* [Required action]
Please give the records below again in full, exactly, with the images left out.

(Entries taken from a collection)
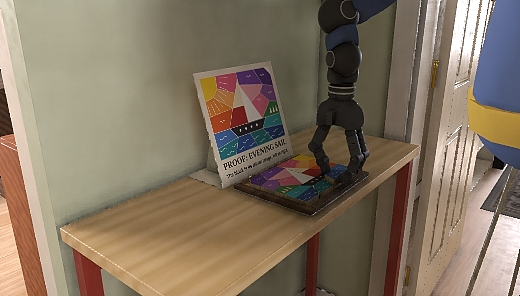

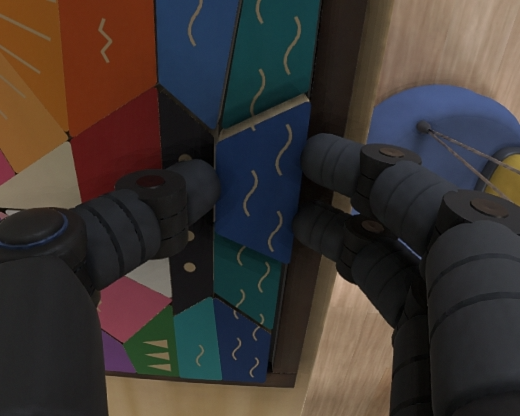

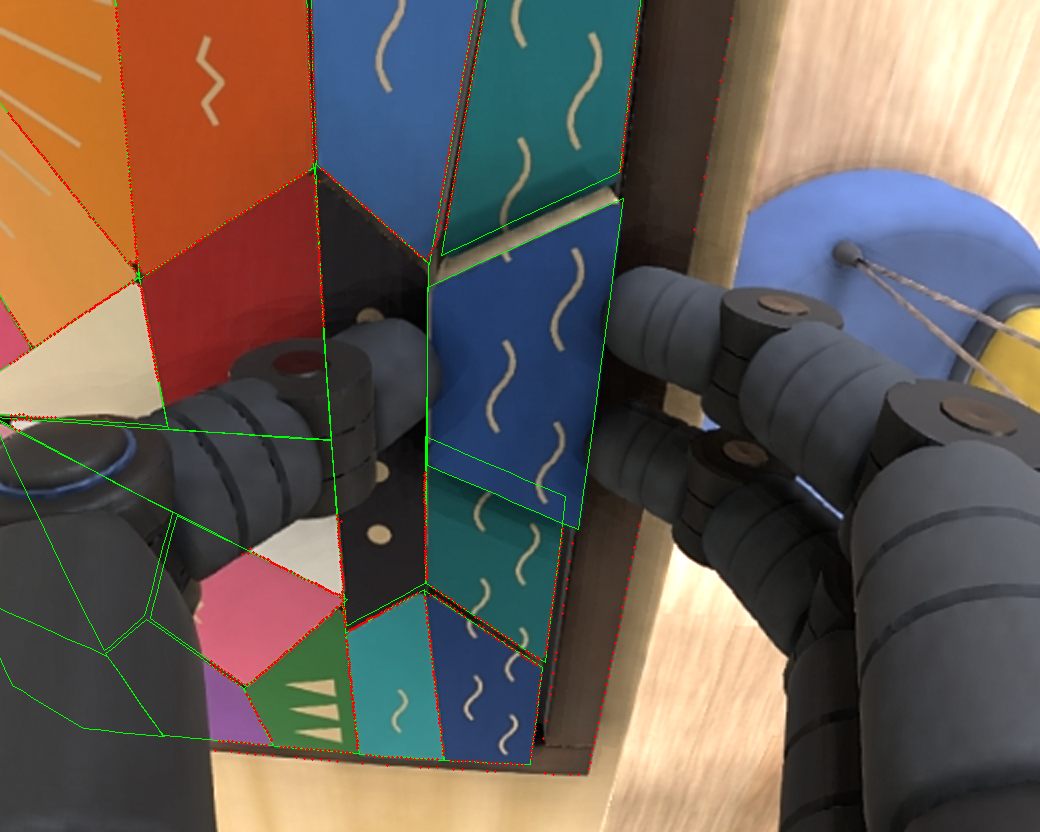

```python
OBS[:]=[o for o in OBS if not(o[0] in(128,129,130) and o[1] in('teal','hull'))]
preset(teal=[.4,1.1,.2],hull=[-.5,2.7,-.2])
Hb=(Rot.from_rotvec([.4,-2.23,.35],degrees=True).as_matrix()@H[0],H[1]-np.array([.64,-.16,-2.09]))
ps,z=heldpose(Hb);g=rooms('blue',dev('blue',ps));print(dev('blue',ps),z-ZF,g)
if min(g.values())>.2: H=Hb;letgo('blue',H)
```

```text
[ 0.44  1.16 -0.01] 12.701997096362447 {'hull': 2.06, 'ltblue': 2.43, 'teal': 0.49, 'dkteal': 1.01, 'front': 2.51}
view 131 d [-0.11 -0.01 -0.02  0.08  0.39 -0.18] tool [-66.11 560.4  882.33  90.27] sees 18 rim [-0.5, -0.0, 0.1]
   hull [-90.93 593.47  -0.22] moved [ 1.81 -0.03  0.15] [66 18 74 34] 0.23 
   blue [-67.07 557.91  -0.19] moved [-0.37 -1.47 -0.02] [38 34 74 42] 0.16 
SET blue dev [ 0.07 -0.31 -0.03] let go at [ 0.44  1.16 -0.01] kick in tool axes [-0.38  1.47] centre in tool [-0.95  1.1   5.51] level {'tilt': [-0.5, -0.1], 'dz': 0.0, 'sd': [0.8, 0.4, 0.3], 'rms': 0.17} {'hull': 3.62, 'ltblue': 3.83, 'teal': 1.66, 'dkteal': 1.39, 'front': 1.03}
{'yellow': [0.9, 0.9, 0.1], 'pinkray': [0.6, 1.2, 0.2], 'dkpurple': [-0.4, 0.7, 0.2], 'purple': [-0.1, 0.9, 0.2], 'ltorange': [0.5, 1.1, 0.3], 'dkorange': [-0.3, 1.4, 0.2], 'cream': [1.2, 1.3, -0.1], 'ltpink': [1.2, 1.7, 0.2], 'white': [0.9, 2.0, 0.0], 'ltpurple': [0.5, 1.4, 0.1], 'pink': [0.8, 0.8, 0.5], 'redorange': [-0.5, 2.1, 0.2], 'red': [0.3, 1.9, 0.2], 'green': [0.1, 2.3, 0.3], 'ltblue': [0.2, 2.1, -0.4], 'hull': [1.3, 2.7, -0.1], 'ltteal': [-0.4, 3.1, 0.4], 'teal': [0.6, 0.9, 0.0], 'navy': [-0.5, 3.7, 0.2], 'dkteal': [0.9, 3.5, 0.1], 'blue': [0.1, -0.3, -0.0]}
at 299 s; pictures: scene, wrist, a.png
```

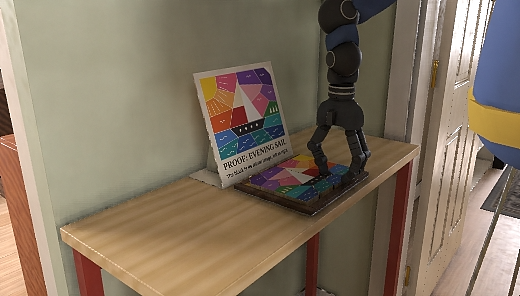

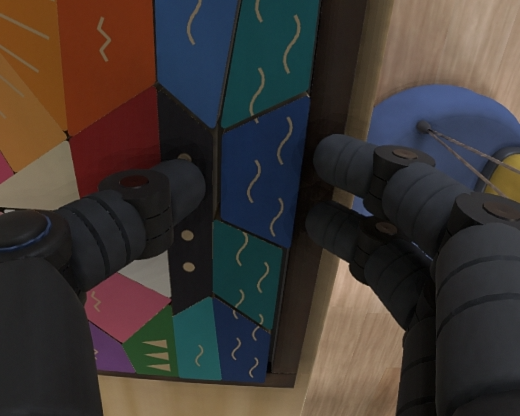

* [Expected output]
```python
OBS[:]=[o for o in OBS if not(o[0] in(128,129,130) and o[1] in('teal','hull'))]
preset(teal=[.4,1.1,.2],hull=[-.5,2.7,-.2])
Hb=(Rot.from_rotvec([.4,-2.23,.35],degrees=True).as_matrix()@H[0],H[1]-np.array([.64,-.16,-2.09]))
ps,z=heldpose(Hb);g=rooms('blue',dev('blue',ps));print(dev('blue',ps),z-ZF,g)
if min(g.values())>.2: H=Hb;letgo('blue',H)
```

```text
[ 0.44  1.16 -0.01] 12.701997096362447 {'hull': 2.06, 'ltblue': 2.43, 'teal': 0.49, 'dkteal': 1.01, 'front': 2.51}
view 131 d [-0.11 -0.01 -0.02  0.08  0.39 -0.18] tool [-66.11 560.4  882.33  90.27] sees 18 rim [-0.5, -0.0, 0.1]
   hull [-90.93 593.47  -0.22] moved [ 1.81 -0.03  0.15] [66 18 74 34] 0.23 
   blue [-67.07 557.91  -0.19] moved [-0.37 -1.47 -0.02] [38 34 74 42] 0.16 
SET blue dev [ 0.07 -0.31 -0.03] let go at [ 0.44  1.16 -0.01] kick in tool axes [-0.38  1.47] centre in tool [-0.95  1.1   5.51] level {'tilt': [-0.5, -0.1], 'dz': 0.0, 'sd': [0.8, 0.4, 0.3], 'rms': 0.17} {'hull': 3.62, 'ltblue': 3.83, 'teal': 1.66, 'dkteal': 1.39, 'front': 1.03}
{'yellow': [0.9, 0.9, 0.1], 'pinkray': [0.6, 1.2, 0.2], 'dkpurple': [-0.4, 0.7, 0.2], 'purple': [-0.1, 0.9, 0.2], 'ltorange': [0.5, 1.1, 0.3], 'dkorange': [-0.3, 1.4, 0.2], 'cream': [1.2, 1.3, -0.1], 'ltpink': [1.2, 1.7, 0.2], 'white': [0.9, 2.0, 0.0], 'ltpurple': [0.5, 1.4, 0.1], 'pink': [0.8, 0.8, 0.5], 'redorange': [-0.5, 2.1, 0.2], 'red': [0.3, 1.9, 0.2], 'green': [0.1, 2.3, 0.3], 'ltblue': [0.2, 2.1, -0.4], 'hull': [1.3, 2.7, -0.1], 'ltteal': [-0.4, 3.1, 0.4], 'teal': [0.6, 0.9, 0.0], 'navy': [-0.5, 3.7, 0.2], 'dkteal': [0.9, 3.5, 0.1], 'blue': [0.1, -0.3, -0.0]}
at 299 s; pictures: scene, wrist, a.png
```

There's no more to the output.